Oldskolgmr's Blog

The first Griffin Mountain game (2003-04?), Session one (Post two).

Note, this is based on memories from over twenty years ago so there are inaccuracies. The first Griffin Mountain game I GM/DMed was based on ideas copied or stolen from books, comics, movies, TV, and the one volume Griffin Mountain book by Issaries Inc. Our heroes were a young, Balazaring Tribeswoman (played by my friend T.), a group of Balazaring children (played by real children, Mom approved, for part of session one), a priestess of some sort who disappeared from the story (played by a complete stranger for part of session one, when he left his Character disappeared), and a Black puppy-dog (NPC). I created the game around T.'s young, Balazaring women, she awoke with amnesia, as did all the children and priestess, with the puppy. (I don't remember if I added the puppy and children before the real life children joined us, or if I had the Balazaring children and puppy from the start. Almost certainly the former.) Everybody only had a Black Pawprint of a Dog over their hearts to really distinguish them.

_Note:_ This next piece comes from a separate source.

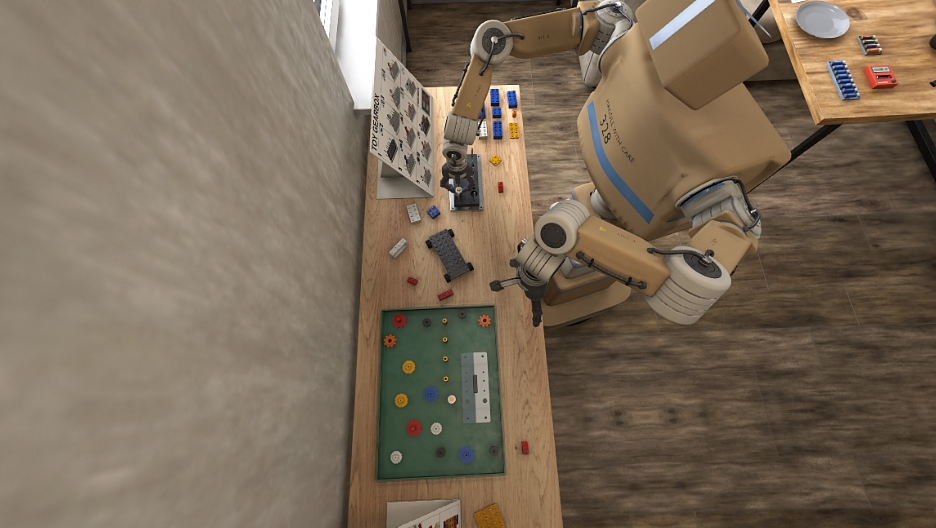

In the Griffin Mountain book there's a Black Dog tribe of Balazar, but my player(s) didn't know that. (I added the Pawprint over the heart because I thought it was cool, inspired by the Marvel character Iron Fist). They had general knowledge, woodlore, could speak, but that was where their memory ended. (This mystery wasn't resolved until the last session.) They had a strong feeling that they had to walk in a certain direction, but they couldn't say why (I told the group that was part of the adventure). T,'s character only had a crude traveling pack, a flint spear, and a flint knife. They accidentally ran into some Broo (Chaos-men [Gloranthan Orcs, only more feared]) who attacked them. We ended there, the real children, and the stranger had left mid-way through the session when we broke for lunch. Only T. and I finished the session up to the encounter with the Broo. I learned then that tables open to anyone (at FLGS, in the early 2000's) were a bad place to try to pick up more players (which was my hope).